If the state of U.S. politics ever gets too depressing to handle, you can always cast a glance across the Atlantic and remind yourself that it’s not exactly all sweetness and light in the old country, either. Why, just this week the Telegraph revealed that lazy British civil servants had used taxpayer money to play Grand Theft Auto online!
Pearls audibly clutched, the Telegraph describes GTA Online as “a violent video game involving shooting, driving fast cars and evading the police.” The story continues in this vein, gasping that “civil servants joined the game’s players through the internet, and spoke to them about their experience while taking part in GTA ‘missions’. Examples of the missions include stealing from a jewellery shop, detonating a bomb to kill the chief executive of a major company, and driving prostitutes to their clients within a specific time limit.”
The shame of it all! How did the Telegraph manage to get a hold of such a scoop?? Er, well, the paper claims to have “uncovered” the blog post that serves as its source, although it doesn’t bother to link to the post in question—perhaps because it transpires that Policy Lab, the experimental U.K. government unit responsible for the GTA project, has had a publicly available website throughout its decade-long lifetime. It also turns out, amusingly, that despite existing to pioneer outside-the-box, “people-centered” policies, the body isn’t even the product of the kind of naive liberalism the Telegraph tends to vilify. It was set up under the Conservative/Liberal Democrat coalition in 2014, as a result of a civil service reform plan published two years earlier.
The offending blog post itself was most likely this one, published in December 2024. The timing means that this would be less a case of the Telegraph’s fearless journalists doggedly “uncovering” information and more of them “noticing something that had been sitting on the internet for 18 months.” And on actually reading the post, it turns out—shockingly!—that the story isn’t quite what the Telegraph is making out.
First, the researchers were actually inspired by a project called Grand Theft Hamlet, wherein two actors tried to develop a full production of Hamlet within GTA Online. Despite the reader clearly being led to understand that civil servants were involved in virtual thefts, murders and big pimpin’, a careful word-by-word examination of the copy provides an alternative meaning, which is that these are in fact generic examples of missions with which GTA Online participants might be presented. #journalism, folks.
And look, whatever you think of the merits and methodology of the actual GTA project, it’s hard to fault the philosophy behind it. There’s long been a fundamental disconnect between the world of new technology and the world of politics, largely because the most eager adopters of the former tend to be young, and the denizens of the latter tend to be relatively old. This results in a situation where legislators are tasked with regulating technology that they neither use nor understand.

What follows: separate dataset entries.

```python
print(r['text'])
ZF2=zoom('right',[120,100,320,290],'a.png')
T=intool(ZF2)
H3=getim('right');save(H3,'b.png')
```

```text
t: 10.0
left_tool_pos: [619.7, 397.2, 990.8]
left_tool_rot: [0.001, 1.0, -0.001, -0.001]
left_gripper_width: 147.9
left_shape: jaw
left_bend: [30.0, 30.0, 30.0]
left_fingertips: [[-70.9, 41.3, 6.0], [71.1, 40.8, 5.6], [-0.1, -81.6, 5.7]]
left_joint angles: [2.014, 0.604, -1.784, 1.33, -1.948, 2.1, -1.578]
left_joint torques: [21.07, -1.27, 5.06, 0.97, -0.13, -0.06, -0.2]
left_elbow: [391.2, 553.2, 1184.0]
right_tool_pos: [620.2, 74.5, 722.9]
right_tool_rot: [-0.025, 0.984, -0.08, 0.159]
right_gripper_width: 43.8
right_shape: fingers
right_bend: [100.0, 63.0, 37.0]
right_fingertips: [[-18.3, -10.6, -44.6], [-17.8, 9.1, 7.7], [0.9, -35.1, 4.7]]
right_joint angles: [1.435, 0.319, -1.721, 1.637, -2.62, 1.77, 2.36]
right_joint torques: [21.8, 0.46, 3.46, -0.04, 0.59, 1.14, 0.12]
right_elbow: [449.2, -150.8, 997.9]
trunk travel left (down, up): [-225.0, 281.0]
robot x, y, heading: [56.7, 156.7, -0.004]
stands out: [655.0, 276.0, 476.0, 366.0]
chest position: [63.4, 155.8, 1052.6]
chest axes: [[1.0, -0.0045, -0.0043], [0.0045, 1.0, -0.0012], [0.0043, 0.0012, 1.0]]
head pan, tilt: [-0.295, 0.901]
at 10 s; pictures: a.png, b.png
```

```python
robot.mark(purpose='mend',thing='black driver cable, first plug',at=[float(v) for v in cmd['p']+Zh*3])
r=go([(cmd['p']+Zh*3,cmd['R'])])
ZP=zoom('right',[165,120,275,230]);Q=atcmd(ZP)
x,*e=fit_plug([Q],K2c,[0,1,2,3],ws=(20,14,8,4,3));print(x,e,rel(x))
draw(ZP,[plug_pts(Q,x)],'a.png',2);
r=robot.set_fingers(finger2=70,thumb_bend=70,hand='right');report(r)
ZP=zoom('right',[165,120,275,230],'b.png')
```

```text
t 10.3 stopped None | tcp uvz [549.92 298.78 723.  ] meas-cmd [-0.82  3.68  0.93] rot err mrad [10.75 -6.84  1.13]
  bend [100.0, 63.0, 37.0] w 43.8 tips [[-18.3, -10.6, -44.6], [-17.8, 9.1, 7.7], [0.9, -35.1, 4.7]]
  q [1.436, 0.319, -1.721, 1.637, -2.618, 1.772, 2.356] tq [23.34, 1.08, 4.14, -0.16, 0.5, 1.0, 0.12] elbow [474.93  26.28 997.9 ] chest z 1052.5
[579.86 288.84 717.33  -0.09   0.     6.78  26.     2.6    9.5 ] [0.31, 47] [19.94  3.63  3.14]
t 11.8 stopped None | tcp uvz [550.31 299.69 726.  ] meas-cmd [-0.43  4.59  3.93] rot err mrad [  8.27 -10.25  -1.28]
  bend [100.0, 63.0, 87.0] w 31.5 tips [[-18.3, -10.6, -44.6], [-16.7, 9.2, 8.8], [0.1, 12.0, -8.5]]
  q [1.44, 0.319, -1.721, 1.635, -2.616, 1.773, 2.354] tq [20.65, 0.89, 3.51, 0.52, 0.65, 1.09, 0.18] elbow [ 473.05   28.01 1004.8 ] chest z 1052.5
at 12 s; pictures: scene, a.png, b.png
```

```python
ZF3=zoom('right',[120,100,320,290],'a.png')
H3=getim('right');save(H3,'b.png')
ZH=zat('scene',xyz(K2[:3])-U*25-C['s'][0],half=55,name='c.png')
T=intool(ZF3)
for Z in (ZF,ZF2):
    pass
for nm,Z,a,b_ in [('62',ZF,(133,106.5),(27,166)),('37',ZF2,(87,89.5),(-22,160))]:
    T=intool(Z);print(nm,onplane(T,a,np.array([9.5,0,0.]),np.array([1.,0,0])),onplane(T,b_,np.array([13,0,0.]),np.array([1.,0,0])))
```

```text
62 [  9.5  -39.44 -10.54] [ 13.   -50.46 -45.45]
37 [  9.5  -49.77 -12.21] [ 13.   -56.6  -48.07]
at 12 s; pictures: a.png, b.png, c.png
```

With that in mind, governments should be encouraged in attempts to better understand how people use technology and to figure out how to meet people where they are. This appears to have been the goal behind the GTA project. The 2024 Policy Lab blog post explains that its aim was to explore how engaging with people within “the metaverse” could “deepen our understanding of policy issues and engage communities who traditional methods may struggle to access.” (Just to be clear, the authors interpret the term “metaverse” in a fairly loose sense—they use it a as blanket term for “any virtual worlds where people connect socially, usually within a 3D digital space,” a definition that encompasses games like Fortnite and GTA Online in addition to Mark Zuckerberg’s legless horrorshow.)
The Telegraph’s story mentions none of this. Instead, it throws in a few shots at other Policy Lab projects and then moves onto the real business at hand: a professionally outraged quote from Mike Wood, the shadow Cabinet Office minister, who bleats, “Hard-working families will be in disbelief that their taxes are bankrolling this nonsense.” (You can tell Wood is still learning his craft by his failure to crowbar a “think of the children” angle into his quote, but he’ll get there.)
In summary, then, the story is a lazy piece of outrage bait. Its wording and framing of the actual event is disingenuous at best and deceptive at worst. It provides no context for its subject—how large is Policy Lab’s budget, for example? How much did the GTA project cost? And how many Boris Johnson wine suitcases does that cost equate to?
Perhaps most depressingly, it also contains the obligatory quote from a browbeaten Labour spokesperson: “Ministers did not sign off these projects and don’t want to see taxpayers’ money wasted on video games when there are bigger problems the public care about.” In other words, the whole sorry business is a prime example of how the conservative media sausage is made. Outrage, heartstrings, repeat.